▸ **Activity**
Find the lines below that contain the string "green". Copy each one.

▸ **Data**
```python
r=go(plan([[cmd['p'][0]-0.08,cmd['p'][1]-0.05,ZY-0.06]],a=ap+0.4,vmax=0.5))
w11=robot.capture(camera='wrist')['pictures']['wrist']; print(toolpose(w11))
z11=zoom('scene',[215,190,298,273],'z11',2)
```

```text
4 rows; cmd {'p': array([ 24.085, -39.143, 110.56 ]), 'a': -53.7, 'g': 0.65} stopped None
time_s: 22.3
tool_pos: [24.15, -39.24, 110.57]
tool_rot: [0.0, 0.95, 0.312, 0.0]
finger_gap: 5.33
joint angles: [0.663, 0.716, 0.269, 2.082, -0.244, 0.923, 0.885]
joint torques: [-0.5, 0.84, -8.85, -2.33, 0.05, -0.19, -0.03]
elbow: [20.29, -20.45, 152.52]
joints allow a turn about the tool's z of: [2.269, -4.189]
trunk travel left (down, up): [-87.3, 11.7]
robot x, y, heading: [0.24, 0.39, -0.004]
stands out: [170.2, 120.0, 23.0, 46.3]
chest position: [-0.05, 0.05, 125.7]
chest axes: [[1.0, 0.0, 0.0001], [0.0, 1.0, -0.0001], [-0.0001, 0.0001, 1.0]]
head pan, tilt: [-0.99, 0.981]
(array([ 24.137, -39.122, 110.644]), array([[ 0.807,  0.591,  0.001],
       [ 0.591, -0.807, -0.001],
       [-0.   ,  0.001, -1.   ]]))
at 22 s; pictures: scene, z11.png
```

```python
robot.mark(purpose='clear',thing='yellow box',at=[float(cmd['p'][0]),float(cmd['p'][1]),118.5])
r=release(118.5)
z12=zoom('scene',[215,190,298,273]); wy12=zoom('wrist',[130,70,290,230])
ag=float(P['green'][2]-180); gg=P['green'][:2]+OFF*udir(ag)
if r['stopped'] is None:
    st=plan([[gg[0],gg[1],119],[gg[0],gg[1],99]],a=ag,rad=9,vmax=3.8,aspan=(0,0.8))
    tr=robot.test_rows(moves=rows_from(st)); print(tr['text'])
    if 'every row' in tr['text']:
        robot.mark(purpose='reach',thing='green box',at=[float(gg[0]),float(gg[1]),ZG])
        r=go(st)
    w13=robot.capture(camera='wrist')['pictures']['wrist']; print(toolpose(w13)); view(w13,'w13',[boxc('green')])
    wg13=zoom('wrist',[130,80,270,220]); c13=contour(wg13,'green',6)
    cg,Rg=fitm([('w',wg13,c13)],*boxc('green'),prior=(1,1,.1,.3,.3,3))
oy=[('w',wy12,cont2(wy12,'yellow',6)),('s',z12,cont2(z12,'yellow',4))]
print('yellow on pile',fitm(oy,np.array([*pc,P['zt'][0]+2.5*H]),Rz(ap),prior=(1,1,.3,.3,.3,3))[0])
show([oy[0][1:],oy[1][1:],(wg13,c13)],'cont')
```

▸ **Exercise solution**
ag=float(P['green'][2]-180); gg=P['green'][:2]+OFF*udir(ag)
        robot.mark(purpose='reach',thing='green box',at=[float(gg[0]),float(gg[1]),ZG])
    w13=robot.capture(camera='wrist')['pictures']['wrist']; print(toolpose(w13)); view(w13,'w13',[boxc('green')])
    wg13=zoom('wrist',[130,80,270,220]); c13=contour(wg13,'green',6)
    cg,Rg=fitm([('w',wg13,c13)],*boxc('green'),prior=(1,1,.1,.3,.3,3))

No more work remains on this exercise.